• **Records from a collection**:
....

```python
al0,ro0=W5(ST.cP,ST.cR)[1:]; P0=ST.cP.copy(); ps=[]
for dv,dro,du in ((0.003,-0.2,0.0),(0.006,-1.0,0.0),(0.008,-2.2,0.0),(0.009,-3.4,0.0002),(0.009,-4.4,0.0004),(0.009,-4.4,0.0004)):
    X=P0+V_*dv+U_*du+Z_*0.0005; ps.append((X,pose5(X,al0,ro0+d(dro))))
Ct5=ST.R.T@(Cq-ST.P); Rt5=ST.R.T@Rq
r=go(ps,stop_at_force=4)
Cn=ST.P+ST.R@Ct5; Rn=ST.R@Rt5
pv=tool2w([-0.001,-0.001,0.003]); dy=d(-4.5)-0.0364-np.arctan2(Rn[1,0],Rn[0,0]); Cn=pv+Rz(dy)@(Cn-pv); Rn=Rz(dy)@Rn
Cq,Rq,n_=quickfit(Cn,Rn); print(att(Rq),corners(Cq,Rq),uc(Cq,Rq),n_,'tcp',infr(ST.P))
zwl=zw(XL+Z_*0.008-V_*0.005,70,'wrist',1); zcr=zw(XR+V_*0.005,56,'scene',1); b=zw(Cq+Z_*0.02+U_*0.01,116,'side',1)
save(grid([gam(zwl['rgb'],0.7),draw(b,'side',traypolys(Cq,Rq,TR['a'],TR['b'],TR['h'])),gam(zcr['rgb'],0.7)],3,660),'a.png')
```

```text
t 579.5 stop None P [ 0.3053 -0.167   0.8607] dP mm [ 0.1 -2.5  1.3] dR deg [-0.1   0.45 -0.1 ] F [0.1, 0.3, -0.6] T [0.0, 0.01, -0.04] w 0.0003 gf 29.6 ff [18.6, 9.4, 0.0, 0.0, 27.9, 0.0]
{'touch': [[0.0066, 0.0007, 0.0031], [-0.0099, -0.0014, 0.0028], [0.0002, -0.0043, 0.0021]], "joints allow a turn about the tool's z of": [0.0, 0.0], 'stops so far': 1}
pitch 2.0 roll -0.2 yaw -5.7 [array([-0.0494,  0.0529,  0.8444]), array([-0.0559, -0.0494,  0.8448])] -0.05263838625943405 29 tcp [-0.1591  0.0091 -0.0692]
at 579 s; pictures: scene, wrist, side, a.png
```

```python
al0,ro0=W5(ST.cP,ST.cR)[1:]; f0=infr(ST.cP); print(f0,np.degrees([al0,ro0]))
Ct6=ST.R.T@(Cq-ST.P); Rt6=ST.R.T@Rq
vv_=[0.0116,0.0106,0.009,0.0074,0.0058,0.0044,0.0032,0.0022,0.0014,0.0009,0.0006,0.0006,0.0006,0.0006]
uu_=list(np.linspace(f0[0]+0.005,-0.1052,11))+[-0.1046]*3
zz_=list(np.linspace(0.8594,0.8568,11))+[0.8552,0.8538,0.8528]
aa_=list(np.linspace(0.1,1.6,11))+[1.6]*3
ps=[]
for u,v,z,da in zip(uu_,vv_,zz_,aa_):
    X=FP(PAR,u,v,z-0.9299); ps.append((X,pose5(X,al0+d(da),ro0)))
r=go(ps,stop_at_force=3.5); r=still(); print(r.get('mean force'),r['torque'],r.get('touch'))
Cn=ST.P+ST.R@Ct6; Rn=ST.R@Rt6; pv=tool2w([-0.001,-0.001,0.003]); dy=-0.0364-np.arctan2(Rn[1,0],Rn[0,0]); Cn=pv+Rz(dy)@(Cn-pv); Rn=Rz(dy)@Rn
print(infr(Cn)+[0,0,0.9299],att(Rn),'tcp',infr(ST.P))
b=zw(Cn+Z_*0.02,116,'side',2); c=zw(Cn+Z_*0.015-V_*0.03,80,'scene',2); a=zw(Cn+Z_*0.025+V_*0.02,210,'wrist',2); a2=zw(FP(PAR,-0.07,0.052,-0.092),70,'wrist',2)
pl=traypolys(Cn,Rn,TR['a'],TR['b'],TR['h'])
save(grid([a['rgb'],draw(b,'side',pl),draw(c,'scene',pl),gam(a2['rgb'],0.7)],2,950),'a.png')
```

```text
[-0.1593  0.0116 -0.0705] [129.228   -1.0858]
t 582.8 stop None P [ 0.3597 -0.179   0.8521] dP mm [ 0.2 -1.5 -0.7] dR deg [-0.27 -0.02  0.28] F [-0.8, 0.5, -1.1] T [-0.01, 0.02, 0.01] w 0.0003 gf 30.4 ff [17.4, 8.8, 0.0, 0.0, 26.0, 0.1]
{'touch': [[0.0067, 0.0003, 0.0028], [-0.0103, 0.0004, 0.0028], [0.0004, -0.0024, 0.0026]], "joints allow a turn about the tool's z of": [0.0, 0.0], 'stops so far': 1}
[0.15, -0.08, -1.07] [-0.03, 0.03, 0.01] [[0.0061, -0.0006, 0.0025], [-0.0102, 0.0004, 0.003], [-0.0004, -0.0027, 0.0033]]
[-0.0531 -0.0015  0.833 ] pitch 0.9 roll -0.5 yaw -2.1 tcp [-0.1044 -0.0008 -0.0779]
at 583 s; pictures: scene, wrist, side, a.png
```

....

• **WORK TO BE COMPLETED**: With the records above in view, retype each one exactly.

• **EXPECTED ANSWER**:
```python
al0,ro0=W5(ST.cP,ST.cR)[1:]; P0=ST.cP.copy(); ps=[]
for dv,dro,du in ((0.003,-0.2,0.0),(0.006,-1.0,0.0),(0.008,-2.2,0.0),(0.009,-3.4,0.0002),(0.009,-4.4,0.0004),(0.009,-4.4,0.0004)):
    X=P0+V_*dv+U_*du+Z_*0.0005; ps.append((X,pose5(X,al0,ro0+d(dro))))
Ct5=ST.R.T@(Cq-ST.P); Rt5=ST.R.T@Rq
r=go(ps,stop_at_force=4)
Cn=ST.P+ST.R@Ct5; Rn=ST.R@Rt5
pv=tool2w([-0.001,-0.001,0.003]); dy=d(-4.5)-0.0364-np.arctan2(Rn[1,0],Rn[0,0]); Cn=pv+Rz(dy)@(Cn-pv); Rn=Rz(dy)@Rn
Cq,Rq,n_=quickfit(Cn,Rn); print(att(Rq),corners(Cq,Rq),uc(Cq,Rq),n_,'tcp',infr(ST.P))
zwl=zw(XL+Z_*0.008-V_*0.005,70,'wrist',1); zcr=zw(XR+V_*0.005,56,'scene',1); b=zw(Cq+Z_*0.02+U_*0.01,116,'side',1)
save(grid([gam(zwl['rgb'],0.7),draw(b,'side',traypolys(Cq,Rq,TR['a'],TR['b'],TR['h'])),gam(zcr['rgb'],0.7)],3,660),'a.png')
```

```text
t 579.5 stop None P [ 0.3053 -0.167   0.8607] dP mm [ 0.1 -2.5  1.3] dR deg [-0.1   0.45 -0.1 ] F [0.1, 0.3, -0.6] T [0.0, 0.01, -0.04] w 0.0003 gf 29.6 ff [18.6, 9.4, 0.0, 0.0, 27.9, 0.0]
{'touch': [[0.0066, 0.0007, 0.0031], [-0.0099, -0.0014, 0.0028], [0.0002, -0.0043, 0.0021]], "joints allow a turn about the tool's z of": [0.0, 0.0], 'stops so far': 1}
pitch 2.0 roll -0.2 yaw -5.7 [array([-0.0494,  0.0529,  0.8444]), array([-0.0559, -0.0494,  0.8448])] -0.05263838625943405 29 tcp [-0.1591  0.0091 -0.0692]
at 579 s; pictures: scene, wrist, side, a.png
```

```python
al0,ro0=W5(ST.cP,ST.cR)[1:]; f0=infr(ST.cP); print(f0,np.degrees([al0,ro0]))
Ct6=ST.R.T@(Cq-ST.P); Rt6=ST.R.T@Rq
vv_=[0.0116,0.0106,0.009,0.0074,0.0058,0.0044,0.0032,0.0022,0.0014,0.0009,0.0006,0.0006,0.0006,0.0006]
uu_=list(np.linspace(f0[0]+0.005,-0.1052,11))+[-0.1046]*3
zz_=list(np.linspace(0.8594,0.8568,11))+[0.8552,0.8538,0.8528]
aa_=list(np.linspace(0.1,1.6,11))+[1.6]*3
ps=[]
for u,v,z,da in zip(uu_,vv_,zz_,aa_):
    X=FP(PAR,u,v,z-0.9299); ps.append((X,pose5(X,al0+d(da),ro0)))
r=go(ps,stop_at_force=3.5); r=still(); print(r.get('mean force'),r['torque'],r.get('touch'))
Cn=ST.P+ST.R@Ct6; Rn=ST.R@Rt6; pv=tool2w([-0.001,-0.001,0.003]); dy=-0.0364-np.arctan2(Rn[1,0],Rn[0,0]); Cn=pv+Rz(dy)@(Cn-pv); Rn=Rz(dy)@Rn
print(infr(Cn)+[0,0,0.9299],att(Rn),'tcp',infr(ST.P))
b=zw(Cn+Z_*0.02,116,'side',2); c=zw(Cn+Z_*0.015-V_*0.03,80,'scene',2); a=zw(Cn+Z_*0.025+V_*0.02,210,'wrist',2); a2=zw(FP(PAR,-0.07,0.052,-0.092),70,'wrist',2)
pl=traypolys(Cn,Rn,TR['a'],TR['b'],TR['h'])
save(grid([a['rgb'],draw(b,'side',pl),draw(c,'scene',pl),gam(a2['rgb'],0.7)],2,950),'a.png')
```

```text
[-0.1593  0.0116 -0.0705] [129.228   -1.0858]
t 582.8 stop None P [ 0.3597 -0.179   0.8521] dP mm [ 0.2 -1.5 -0.7] dR deg [-0.27 -0.02  0.28] F [-0.8, 0.5, -1.1] T [-0.01, 0.02, 0.01] w 0.0003 gf 30.4 ff [17.4, 8.8, 0.0, 0.0, 26.0, 0.1]
{'touch': [[0.0067, 0.0003, 0.0028], [-0.0103, 0.0004, 0.0028], [0.0004, -0.0024, 0.0026]], "joints allow a turn about the tool's z of": [0.0, 0.0], 'stops so far': 1}
[0.15, -0.08, -1.07] [-0.03, 0.03, 0.01] [[0.0061, -0.0006, 0.0025], [-0.0102, 0.0004, 0.003], [-0.0004, -0.0027, 0.0033]]
[-0.0531 -0.0015  0.833 ] pitch 0.9 roll -0.5 yaw -2.1 tcp [-0.1044 -0.0008 -0.0779]
at 583 s; pictures: scene, wrist, side, a.png
```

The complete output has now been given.